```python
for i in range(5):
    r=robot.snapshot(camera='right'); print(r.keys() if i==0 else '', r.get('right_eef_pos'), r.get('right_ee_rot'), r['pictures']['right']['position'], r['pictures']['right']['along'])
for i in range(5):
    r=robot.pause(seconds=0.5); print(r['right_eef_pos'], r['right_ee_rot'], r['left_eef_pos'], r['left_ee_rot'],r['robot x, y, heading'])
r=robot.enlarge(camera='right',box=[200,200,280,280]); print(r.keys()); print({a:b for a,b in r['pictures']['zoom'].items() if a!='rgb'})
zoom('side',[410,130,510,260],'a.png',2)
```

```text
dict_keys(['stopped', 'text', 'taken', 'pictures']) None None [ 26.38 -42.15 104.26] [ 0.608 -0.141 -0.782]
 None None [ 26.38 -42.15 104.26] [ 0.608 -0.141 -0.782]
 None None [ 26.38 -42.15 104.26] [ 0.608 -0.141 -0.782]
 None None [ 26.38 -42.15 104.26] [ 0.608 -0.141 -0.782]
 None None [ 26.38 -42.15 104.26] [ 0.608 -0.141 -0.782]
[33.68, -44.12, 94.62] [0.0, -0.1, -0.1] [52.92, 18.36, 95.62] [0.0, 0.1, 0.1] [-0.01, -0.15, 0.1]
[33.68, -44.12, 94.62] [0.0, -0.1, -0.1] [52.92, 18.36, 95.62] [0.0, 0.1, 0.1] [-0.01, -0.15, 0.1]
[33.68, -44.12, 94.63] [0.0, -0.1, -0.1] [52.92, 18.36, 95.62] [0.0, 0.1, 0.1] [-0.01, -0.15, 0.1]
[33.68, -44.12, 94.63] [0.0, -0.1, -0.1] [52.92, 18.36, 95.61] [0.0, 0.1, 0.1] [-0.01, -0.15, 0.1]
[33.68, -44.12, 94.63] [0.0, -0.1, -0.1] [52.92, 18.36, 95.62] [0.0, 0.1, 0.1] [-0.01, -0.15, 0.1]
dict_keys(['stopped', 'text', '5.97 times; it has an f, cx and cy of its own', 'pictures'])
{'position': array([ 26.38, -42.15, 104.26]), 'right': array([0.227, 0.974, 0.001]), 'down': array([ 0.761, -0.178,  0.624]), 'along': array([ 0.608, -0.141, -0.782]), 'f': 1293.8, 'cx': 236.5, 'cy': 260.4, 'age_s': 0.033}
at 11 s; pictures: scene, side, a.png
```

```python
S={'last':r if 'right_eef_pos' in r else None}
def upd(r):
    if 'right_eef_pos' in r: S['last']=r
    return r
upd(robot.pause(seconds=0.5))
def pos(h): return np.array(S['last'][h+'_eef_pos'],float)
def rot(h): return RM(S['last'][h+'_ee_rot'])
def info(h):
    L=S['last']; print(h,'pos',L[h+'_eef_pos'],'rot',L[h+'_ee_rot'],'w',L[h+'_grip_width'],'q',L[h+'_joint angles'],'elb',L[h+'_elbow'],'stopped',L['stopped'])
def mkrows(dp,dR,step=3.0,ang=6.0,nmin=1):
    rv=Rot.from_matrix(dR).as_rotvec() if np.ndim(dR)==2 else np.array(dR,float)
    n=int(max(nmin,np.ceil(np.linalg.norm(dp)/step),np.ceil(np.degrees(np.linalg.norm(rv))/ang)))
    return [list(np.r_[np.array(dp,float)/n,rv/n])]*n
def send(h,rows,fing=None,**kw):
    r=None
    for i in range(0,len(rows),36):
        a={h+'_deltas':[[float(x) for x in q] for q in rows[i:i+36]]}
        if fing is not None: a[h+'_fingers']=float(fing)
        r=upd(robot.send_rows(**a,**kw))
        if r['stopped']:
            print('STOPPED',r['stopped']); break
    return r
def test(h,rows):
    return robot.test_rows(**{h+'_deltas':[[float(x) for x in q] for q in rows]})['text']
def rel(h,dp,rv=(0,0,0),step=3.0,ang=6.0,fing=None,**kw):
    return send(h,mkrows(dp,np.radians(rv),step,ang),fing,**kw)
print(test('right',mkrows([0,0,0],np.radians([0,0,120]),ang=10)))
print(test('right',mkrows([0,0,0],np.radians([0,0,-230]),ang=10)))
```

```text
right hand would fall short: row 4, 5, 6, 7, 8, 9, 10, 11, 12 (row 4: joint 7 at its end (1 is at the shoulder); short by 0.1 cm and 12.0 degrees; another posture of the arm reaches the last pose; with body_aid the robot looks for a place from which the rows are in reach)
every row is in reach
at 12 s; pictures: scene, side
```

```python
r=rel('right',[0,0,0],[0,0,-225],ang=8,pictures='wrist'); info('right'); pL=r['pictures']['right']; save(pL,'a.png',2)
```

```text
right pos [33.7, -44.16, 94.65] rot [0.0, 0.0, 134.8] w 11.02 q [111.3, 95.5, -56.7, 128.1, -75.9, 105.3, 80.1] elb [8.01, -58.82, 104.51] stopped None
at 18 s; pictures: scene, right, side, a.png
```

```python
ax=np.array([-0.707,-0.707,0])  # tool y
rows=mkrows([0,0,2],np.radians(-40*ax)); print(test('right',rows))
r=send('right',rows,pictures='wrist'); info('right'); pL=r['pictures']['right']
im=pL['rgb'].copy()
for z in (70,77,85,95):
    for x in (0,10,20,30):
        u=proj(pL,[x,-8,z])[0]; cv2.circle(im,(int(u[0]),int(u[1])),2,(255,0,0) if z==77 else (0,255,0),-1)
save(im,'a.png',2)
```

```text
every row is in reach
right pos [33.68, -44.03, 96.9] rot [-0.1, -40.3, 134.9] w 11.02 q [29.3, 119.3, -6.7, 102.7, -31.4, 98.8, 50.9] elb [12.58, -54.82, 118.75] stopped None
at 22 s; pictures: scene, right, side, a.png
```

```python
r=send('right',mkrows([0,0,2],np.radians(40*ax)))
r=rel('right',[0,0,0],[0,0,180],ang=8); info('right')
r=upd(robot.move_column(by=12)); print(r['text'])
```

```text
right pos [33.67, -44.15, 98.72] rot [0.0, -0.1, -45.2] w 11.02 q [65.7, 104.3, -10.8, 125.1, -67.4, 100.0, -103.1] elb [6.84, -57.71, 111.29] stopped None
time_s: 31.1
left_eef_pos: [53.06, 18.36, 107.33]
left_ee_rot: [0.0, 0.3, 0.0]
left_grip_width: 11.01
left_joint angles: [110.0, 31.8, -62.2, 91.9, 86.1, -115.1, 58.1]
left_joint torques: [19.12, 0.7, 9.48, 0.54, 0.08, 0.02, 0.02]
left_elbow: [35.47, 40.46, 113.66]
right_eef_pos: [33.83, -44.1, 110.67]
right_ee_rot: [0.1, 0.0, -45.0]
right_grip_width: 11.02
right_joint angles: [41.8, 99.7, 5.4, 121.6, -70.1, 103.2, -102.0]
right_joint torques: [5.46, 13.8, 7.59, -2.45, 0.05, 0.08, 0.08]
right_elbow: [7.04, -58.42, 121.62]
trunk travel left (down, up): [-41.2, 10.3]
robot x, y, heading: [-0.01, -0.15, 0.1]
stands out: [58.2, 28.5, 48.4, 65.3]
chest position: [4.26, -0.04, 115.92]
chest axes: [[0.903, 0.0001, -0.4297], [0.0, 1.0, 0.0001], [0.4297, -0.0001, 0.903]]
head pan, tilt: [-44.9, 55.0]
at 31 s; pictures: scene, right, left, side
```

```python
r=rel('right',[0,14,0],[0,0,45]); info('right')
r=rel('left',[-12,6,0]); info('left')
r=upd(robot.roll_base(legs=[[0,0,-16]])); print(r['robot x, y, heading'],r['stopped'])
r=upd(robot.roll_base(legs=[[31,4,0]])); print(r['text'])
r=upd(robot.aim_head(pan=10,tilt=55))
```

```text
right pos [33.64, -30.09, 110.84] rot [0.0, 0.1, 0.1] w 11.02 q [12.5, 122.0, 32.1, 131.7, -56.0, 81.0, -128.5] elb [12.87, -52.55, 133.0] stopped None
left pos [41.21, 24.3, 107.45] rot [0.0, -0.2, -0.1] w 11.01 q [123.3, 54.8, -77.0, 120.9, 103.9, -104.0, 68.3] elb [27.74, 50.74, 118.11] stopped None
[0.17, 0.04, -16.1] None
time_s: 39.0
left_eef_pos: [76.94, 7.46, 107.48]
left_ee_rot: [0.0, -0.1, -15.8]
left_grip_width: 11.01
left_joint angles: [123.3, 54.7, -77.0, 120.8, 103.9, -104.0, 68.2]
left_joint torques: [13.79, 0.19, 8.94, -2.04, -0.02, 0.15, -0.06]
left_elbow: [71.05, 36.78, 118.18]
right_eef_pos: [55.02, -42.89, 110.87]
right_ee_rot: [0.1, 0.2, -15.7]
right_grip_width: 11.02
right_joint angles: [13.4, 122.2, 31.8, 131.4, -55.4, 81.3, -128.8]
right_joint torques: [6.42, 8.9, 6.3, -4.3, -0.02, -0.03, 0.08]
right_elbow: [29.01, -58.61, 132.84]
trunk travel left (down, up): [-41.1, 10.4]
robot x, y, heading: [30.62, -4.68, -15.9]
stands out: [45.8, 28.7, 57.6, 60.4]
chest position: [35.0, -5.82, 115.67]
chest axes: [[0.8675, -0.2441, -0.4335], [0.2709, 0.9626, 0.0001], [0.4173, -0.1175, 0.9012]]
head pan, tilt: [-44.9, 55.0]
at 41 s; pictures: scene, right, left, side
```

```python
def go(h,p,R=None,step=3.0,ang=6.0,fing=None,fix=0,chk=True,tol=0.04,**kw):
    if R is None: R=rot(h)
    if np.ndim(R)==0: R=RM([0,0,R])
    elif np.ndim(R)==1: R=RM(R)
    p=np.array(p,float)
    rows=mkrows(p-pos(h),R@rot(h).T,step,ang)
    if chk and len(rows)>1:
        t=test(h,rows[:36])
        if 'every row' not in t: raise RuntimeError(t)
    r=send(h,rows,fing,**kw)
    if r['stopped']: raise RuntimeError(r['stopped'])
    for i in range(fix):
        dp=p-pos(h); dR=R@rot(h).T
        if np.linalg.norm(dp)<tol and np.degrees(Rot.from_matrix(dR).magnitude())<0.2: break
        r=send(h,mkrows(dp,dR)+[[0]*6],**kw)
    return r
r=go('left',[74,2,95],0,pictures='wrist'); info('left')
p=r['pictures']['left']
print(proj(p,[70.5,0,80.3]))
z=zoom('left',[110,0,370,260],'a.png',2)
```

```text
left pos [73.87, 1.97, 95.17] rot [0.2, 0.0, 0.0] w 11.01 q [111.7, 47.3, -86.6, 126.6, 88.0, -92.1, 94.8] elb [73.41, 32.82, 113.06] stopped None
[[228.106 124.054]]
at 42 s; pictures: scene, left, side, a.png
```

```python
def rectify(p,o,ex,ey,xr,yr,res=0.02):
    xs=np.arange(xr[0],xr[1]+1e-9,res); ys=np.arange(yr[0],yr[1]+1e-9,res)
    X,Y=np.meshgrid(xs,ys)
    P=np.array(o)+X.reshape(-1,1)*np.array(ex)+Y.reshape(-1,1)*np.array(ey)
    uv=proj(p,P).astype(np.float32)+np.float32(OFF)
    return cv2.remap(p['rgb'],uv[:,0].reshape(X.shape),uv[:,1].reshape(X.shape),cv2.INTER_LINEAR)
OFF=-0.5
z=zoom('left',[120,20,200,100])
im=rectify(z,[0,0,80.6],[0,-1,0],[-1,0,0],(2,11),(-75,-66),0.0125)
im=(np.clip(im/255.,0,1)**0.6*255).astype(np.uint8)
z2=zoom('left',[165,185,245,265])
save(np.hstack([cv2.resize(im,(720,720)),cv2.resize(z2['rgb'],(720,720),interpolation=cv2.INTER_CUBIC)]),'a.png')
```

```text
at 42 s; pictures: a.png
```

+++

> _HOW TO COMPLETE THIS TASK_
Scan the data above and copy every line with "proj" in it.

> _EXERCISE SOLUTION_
        u=proj(pL,[x,-8,z])[0]; cv2.circle(im,(int(u[0]),int(u[1])),2,(255,0,0) if z==77 else (0,255,0),-1)
print(proj(p,[70.5,0,80.3]))
    uv=proj(p,P).astype(np.float32)+np.float32(OFF)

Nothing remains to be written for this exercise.